Power, Gas, and Pipe Bottleneck Fixes
In Outworld Station, a factory can look fine while doing almost nothing. The lights are on, the machines are linked, the pipes touch the right buildings, and still your production readout has the pulse of a frozen sandwich. This is the usual no-belt trap: you are not watching items roll past like Factorio. You are reading links, buffers, power load, gas supply, and pipe flow all at once.
The fix is to stop treating the whole station as one mystery. Pick the stalled product, then trace only that chain. A link is the manual route that lets one module send items to another. A connector is a station piece or port you use to route layouts and keep links or pipes readable. A pipe is for fluid or gas, and its route can still be too slow even when the line is connected. Your goal is simple: make messy flows become clean supply chains again, so the station can get back to building bigger tech, ships, and the next ugly miracle.
Fast Triage Order
- Check power first. If power is dipping, every other test lies.
- Check the stalled machine. Select the machine that is not working and read what it is missing.
- Check input buffers. If the input side is empty, the problem is upstream.
- Check output space. If the output side is full, the problem is downstream.
- Check gas and pipes last. Pipes can be connected but still fall behind peak demand.
| Symptom | Likely Cause | First Fix |
|---|---|---|
| Many machines blink or slow at once | Power shortage | Pause expansion and add power before more production |
| One recipe stalls with linked inputs nearby | Bad link path, weak buffer, or output send limit | Relink the exact input chain and add a closer buffer |
| Gas users start and stop in waves | Gas production or storage too small | Add a buffer near gas users, then add more supply |
| Pipes are connected but machines starve | Pipe flow bottleneck | Split the pipe run or move supply closer |
| Inputs are full but nothing ships out | Output storage blocked | Add output space or clear the next production step |
Power Dips: Fix These Before Anything Else
A power dip is the best liar in the station. It can make gas look broken, pipes look slow, and production look underbuilt. Before you rebuild half the factory, check whether demand is passing supply. If power is unstable, shut off or pause non-critical growth, then bring power above current load with room to spare.
- Stop placing new machines until the power readout is stable.
- Separate critical production from nice-to-have production. Power, gas, core parts, and shipyard blockers go first.
- If a new block caused the dip, disconnect or pause that block and confirm the old station recovers.
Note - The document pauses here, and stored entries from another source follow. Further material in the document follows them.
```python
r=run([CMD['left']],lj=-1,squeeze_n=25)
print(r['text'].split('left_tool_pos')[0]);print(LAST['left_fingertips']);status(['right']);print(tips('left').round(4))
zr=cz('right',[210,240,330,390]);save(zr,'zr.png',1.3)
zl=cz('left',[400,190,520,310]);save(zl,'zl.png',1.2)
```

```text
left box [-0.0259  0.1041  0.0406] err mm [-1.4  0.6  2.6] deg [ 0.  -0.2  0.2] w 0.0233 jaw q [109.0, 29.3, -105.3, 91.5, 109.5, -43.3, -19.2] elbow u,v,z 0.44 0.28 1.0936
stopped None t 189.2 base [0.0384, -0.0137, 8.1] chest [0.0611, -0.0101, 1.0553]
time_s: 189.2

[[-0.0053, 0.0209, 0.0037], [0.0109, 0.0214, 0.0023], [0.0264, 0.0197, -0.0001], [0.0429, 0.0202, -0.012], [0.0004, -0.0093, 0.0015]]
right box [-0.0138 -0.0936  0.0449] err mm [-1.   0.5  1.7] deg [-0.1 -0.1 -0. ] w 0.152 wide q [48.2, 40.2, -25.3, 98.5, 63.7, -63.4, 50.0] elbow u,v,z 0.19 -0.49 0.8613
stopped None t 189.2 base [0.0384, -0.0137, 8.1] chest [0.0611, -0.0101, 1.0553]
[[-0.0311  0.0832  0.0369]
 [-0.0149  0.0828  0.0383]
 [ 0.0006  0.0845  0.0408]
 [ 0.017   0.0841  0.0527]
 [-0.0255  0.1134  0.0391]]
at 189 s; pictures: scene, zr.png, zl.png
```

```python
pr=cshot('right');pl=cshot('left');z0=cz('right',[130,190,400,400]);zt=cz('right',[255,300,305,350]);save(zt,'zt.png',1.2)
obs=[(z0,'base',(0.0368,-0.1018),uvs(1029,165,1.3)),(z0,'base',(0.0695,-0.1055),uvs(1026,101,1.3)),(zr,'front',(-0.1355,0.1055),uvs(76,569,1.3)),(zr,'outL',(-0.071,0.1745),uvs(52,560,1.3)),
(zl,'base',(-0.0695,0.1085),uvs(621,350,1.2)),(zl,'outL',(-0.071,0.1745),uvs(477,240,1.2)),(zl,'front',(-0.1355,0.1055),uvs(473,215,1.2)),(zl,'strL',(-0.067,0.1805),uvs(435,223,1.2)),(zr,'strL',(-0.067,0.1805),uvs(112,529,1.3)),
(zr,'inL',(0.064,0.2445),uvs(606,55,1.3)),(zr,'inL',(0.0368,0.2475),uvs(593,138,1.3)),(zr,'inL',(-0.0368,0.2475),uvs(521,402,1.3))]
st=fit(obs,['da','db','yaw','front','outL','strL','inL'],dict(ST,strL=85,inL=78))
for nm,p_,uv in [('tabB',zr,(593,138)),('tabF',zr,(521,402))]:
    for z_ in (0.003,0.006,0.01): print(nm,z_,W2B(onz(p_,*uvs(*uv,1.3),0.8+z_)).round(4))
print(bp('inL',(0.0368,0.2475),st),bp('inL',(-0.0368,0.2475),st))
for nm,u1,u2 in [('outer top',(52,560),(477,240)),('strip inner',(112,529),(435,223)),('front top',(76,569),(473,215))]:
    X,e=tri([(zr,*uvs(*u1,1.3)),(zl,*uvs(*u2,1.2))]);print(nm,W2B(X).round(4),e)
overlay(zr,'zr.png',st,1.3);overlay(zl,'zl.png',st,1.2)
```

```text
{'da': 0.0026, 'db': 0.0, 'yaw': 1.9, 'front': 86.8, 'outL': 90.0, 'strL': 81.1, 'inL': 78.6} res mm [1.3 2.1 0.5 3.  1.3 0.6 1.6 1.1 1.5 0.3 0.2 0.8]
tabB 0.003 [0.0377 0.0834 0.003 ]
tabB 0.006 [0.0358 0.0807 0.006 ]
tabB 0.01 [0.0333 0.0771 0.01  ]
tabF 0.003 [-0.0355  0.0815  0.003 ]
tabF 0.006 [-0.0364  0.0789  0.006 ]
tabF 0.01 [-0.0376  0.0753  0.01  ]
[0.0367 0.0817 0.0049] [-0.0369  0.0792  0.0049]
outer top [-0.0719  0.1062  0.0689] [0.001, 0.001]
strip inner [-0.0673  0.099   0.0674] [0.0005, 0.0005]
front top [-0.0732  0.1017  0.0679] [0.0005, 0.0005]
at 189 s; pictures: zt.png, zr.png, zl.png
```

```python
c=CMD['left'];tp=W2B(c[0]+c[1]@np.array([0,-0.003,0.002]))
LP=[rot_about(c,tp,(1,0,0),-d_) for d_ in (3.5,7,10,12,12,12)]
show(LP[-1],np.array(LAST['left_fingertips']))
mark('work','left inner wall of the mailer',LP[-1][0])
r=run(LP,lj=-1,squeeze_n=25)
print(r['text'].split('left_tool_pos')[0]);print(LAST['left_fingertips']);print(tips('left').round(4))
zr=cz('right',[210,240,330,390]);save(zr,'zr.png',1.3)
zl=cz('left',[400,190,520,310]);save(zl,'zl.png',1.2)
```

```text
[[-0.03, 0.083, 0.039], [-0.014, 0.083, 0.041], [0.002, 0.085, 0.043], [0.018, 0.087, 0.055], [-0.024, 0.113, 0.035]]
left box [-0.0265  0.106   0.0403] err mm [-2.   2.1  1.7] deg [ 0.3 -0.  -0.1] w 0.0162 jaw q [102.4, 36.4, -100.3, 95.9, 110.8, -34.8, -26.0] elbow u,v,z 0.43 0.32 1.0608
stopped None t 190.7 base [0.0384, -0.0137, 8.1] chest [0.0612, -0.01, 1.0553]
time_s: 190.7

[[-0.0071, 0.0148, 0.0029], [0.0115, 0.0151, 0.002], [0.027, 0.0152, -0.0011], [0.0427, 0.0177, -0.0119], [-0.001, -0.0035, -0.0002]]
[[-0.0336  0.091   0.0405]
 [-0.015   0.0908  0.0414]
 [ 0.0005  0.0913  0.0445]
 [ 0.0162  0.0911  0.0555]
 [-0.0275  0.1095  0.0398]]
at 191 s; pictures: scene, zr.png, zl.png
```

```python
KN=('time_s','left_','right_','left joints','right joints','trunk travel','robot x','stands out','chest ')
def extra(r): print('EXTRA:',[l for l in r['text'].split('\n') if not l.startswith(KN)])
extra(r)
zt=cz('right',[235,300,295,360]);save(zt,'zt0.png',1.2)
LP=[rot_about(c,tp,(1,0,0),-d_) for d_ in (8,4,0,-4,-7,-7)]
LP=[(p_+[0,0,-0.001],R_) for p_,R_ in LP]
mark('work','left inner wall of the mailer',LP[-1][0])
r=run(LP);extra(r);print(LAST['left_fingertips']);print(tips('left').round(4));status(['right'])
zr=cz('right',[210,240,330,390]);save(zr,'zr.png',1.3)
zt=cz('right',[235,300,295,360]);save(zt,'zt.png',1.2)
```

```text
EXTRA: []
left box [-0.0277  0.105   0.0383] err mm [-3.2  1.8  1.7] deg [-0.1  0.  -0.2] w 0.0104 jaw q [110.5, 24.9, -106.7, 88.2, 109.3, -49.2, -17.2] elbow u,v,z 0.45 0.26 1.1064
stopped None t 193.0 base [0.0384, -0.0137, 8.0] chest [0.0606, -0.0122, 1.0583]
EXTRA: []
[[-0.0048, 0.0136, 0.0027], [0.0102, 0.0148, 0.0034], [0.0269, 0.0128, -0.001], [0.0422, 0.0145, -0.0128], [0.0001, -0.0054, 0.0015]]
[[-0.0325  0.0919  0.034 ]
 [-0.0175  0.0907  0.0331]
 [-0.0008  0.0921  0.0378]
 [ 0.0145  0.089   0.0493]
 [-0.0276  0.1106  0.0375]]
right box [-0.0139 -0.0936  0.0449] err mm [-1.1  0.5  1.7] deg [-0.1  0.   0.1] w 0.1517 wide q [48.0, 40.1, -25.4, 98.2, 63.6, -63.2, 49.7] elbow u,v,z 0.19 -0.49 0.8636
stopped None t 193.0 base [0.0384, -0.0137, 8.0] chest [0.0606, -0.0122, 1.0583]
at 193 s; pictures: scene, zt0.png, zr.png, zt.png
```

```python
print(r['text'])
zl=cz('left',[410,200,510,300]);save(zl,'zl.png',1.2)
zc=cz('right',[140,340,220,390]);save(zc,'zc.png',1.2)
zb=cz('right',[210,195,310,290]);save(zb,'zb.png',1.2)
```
- After recovery, add power before reconnecting the new block. Space industry is less fun when it is a candlelit hobby.
Gas Shortages: Add Buffer Before You Add Chaos
Gas bottlenecks often show up as pulsing machines. They run, drain the line, wait, then run again. Do not start by scattering more gas users across the station. First, place storage or buffer capacity near the machines that need gas. This makes demand smoother and gives you a clear test: if the buffer never fills, supply is too low. If it fills but machines still starve, the pipe route is the issue.
| Buffer Test | What It Means | What To Rebuild |
|---|---|---|
| Buffer stays empty | Not enough gas production | Add supply or reduce gas users |
| Buffer fills, machines starve | Flow path is weak | Shorten or split pipe runs |
| Buffer fills, then output blocks | Downstream production is jammed | Clear output storage or add consumers |
Pipe Flow: Think Short Runs, Not Pretty Runs
Pipe systems punish pretty spaghetti. A long pipe that feeds many machines can fall behind even when every segment is connected. For a stuck build, make the pipe layout boring on purpose. Put supply, buffer, and users close together. Use shorter branches. Avoid feeding every gas machine from one heroic pipe line unless you have tested that it can keep up.
- Find the last machine in the pipe chain that still runs well.
- Look at the next machine that starves. The bottleneck is between those two points.
- Add a local buffer before the starving group.
- If the buffer cannot fill, add supply before that point.
- If the buffer fills but machines still starve, split the branch or shorten the path.
Connector and Link Fixes
For no-belt logistics, the question is not, where is my belt? The question is, what is allowed to talk to what? When a machine has the right item nearby but still starves, check the exact link path. A storage box full of parts does not help if the machine is not linked to the right source, or if one busy route is doing too much work.
- Relink one broken recipe from source to machine instead of dragging the whole factory around.
- Keep high-demand inputs closer to their users.
- Do not make one storage or connector route serve every critical chain if several recipes depend on it.
- Use small production cells: input storage, producer, output storage, then the next cell.
Before You Expand
Before you expand: make one full production chain run without manual help for several cycles. Power must stay stable. Gas buffers must refill. Outputs must move. If any part only works while you babysit it, expansion will turn that small problem into a station-wide meeting nobody scheduled.
The fastest recovery move is to isolate the blocker. Disconnect or pause the newest build, let the old station stabilize, then reconnect one chain at a time. When the stall returns, you have found the real load. Fix that load with more power, closer gas, shorter pipes, or cleaner links. Then keep building. Outworld Station is at its best when the ugly starter mess turns into a machine you can trust.